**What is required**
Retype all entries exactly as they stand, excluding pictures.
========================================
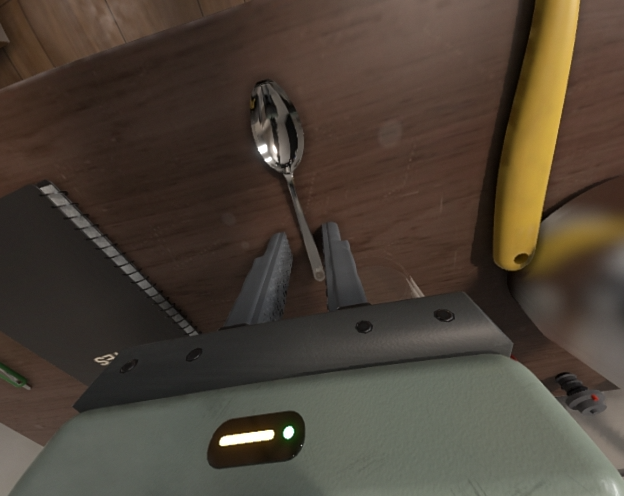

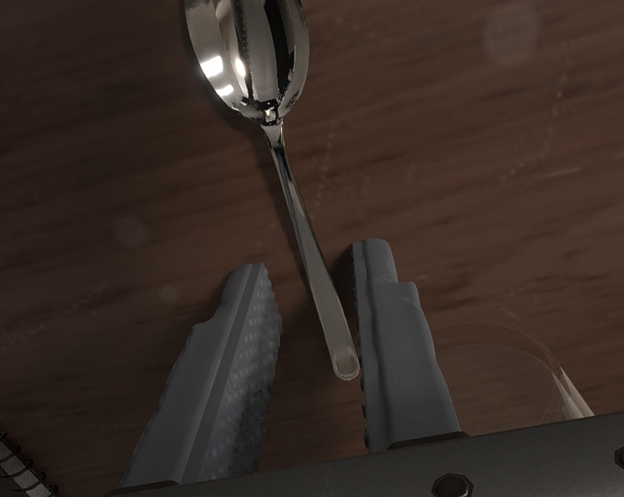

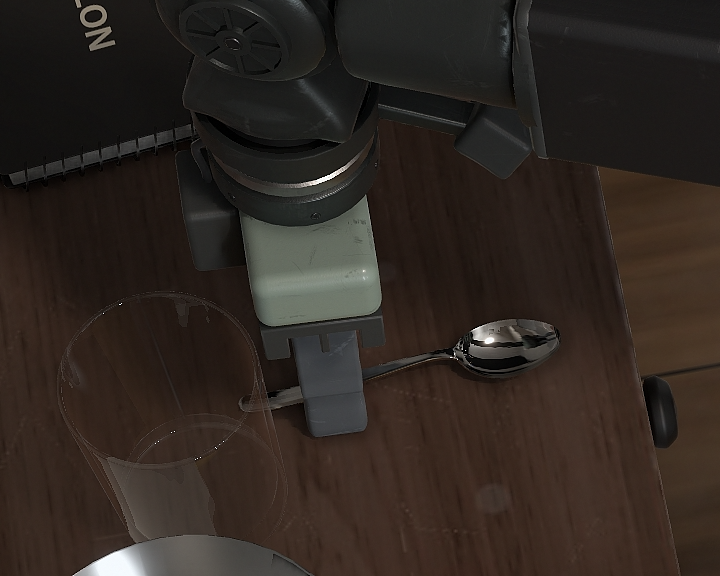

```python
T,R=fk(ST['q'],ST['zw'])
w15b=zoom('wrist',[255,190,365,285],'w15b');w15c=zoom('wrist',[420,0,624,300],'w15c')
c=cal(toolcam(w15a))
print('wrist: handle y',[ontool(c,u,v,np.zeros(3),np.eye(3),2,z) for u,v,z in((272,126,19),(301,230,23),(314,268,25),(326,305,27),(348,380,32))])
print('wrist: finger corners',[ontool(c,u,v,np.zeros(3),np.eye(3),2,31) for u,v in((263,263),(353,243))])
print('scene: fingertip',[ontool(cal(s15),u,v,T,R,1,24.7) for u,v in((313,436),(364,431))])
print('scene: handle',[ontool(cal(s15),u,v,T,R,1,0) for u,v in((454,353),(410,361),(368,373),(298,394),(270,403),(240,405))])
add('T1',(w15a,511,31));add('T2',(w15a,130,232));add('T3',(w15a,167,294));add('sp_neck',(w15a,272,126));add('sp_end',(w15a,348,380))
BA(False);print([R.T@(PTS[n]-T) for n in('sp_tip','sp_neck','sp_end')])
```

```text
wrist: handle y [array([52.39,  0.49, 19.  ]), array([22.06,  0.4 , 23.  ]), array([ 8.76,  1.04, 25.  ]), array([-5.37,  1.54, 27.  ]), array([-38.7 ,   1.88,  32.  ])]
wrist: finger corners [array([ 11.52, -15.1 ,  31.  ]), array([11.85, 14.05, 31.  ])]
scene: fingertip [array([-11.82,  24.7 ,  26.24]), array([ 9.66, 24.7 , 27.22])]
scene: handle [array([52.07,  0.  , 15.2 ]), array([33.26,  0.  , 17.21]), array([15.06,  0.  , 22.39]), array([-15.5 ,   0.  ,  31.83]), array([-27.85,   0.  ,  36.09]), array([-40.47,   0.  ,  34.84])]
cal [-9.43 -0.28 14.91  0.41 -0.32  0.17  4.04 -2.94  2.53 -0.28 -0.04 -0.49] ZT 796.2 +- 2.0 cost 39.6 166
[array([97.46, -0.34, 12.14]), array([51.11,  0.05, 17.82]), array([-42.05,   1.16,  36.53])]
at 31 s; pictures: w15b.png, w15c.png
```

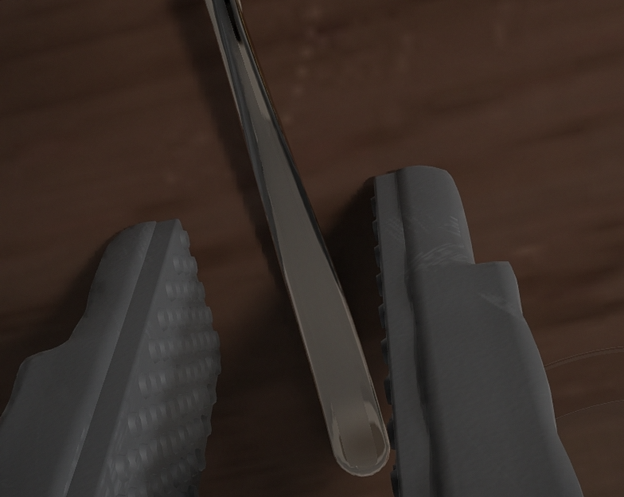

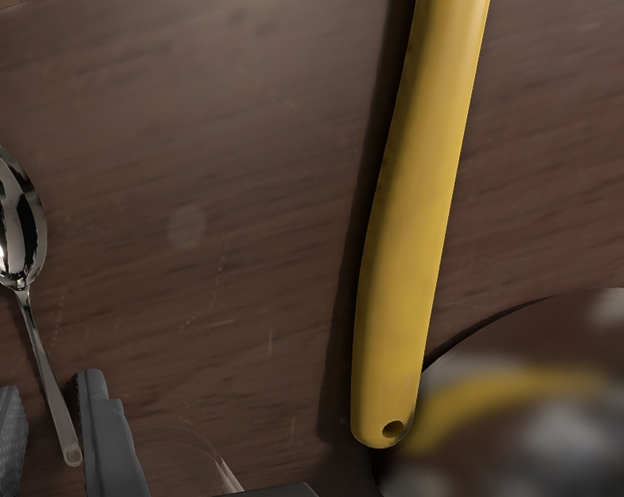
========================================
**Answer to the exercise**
```python
T,R=fk(ST['q'],ST['zw'])
w15b=zoom('wrist',[255,190,365,285],'w15b');w15c=zoom('wrist',[420,0,624,300],'w15c')
c=cal(toolcam(w15a))
print('wrist: handle y',[ontool(c,u,v,np.zeros(3),np.eye(3),2,z) for u,v,z in((272,126,19),(301,230,23),(314,268,25),(326,305,27),(348,380,32))])
print('wrist: finger corners',[ontool(c,u,v,np.zeros(3),np.eye(3),2,31) for u,v in((263,263),(353,243))])
print('scene: fingertip',[ontool(cal(s15),u,v,T,R,1,24.7) for u,v in((313,436),(364,431))])
print('scene: handle',[ontool(cal(s15),u,v,T,R,1,0) for u,v in((454,353),(410,361),(368,373),(298,394),(270,403),(240,405))])
add('T1',(w15a,511,31));add('T2',(w15a,130,232));add('T3',(w15a,167,294));add('sp_neck',(w15a,272,126));add('sp_end',(w15a,348,380))
BA(False);print([R.T@(PTS[n]-T) for n in('sp_tip','sp_neck','sp_end')])
```

```text
wrist: handle y [array([52.39,  0.49, 19.  ]), array([22.06,  0.4 , 23.  ]), array([ 8.76,  1.04, 25.  ]), array([-5.37,  1.54, 27.  ]), array([-38.7 ,   1.88,  32.  ])]
wrist: finger corners [array([ 11.52, -15.1 ,  31.  ]), array([11.85, 14.05, 31.  ])]
scene: fingertip [array([-11.82,  24.7 ,  26.24]), array([ 9.66, 24.7 , 27.22])]
scene: handle [array([52.07,  0.  , 15.2 ]), array([33.26,  0.  , 17.21]), array([15.06,  0.  , 22.39]), array([-15.5 ,   0.  ,  31.83]), array([-27.85,   0.  ,  36.09]), array([-40.47,   0.  ,  34.84])]
cal [-9.43 -0.28 14.91  0.41 -0.32  0.17  4.04 -2.94  2.53 -0.28 -0.04 -0.49] ZT 796.2 +- 2.0 cost 39.6 166
[array([97.46, -0.34, 12.14]), array([51.11,  0.05, 17.82]), array([-42.05,   1.16,  36.53])]
at 31 s; pictures: w15b.png, w15c.png
```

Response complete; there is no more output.